Early Detection of Powdery Mildew Disease and Accurate Quantification of Its Severity Using Hyperspectral Images in Wheat
Early detection of the crop disease using agricultural remote sensing is crucial as a precaution against its spread. However, the traditional method, relying on the disease symptoms, is lagging. Here, an early detection model using machine learning with hyperspectral images is presented. This study first extracted the normalized difference texture indices (NDTIs) and vegetation indices (VIs) to enhance the difference between healthy and powdery mildew wheat.
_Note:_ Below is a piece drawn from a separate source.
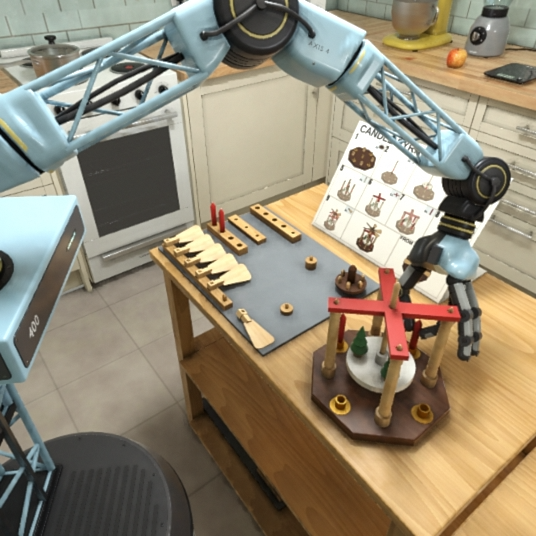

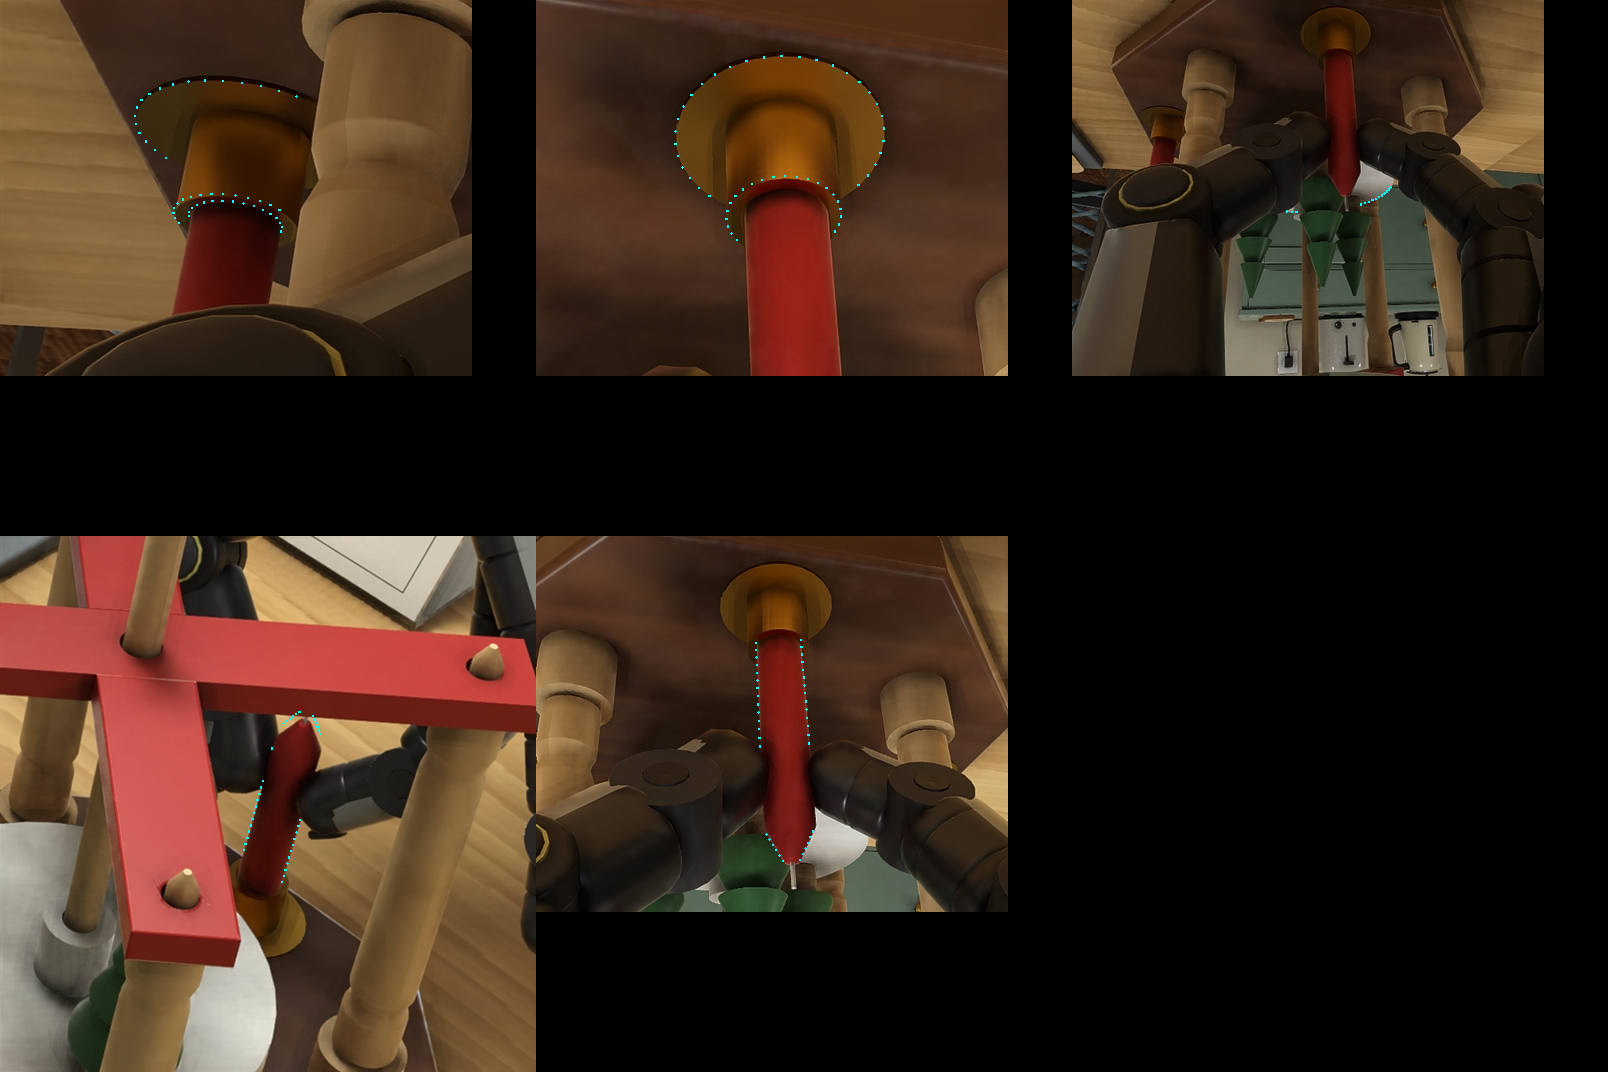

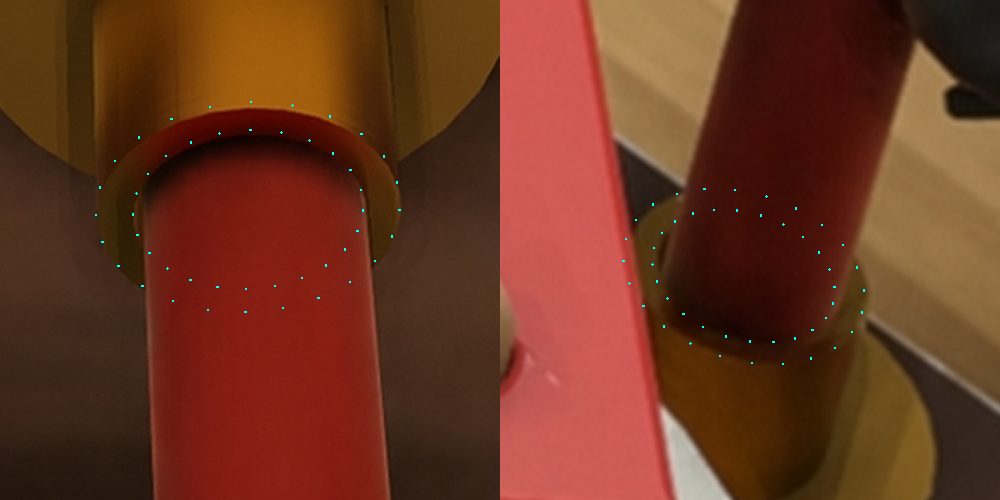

Then, a partial least-squares linear discrimination analysis was applied to detect powdery mildew with the combined optimal features (i.e., VIs & NDTIs). Further, a regression model on the partial least-squares regression was developed to estimate disease severity (DS). The results show that the discriminant model with the combined VIs & NDTIs improved the ability for early identification of the infected leaves, with an overall accuracy value and Kappa coefficient over 82.35% and 0.56 respectively, and with inconspicuous symptoms which were difficult to identify as symptoms of the disease using the traditional method. Furthermore, the calibrated and validated DS estimation model reached good performance as the coefficient of determination (R2) was over 0.748 and 0.722, respectively. Therefore, this methodology for detection, as well as the quantification model, is promising for early disease detection in crops.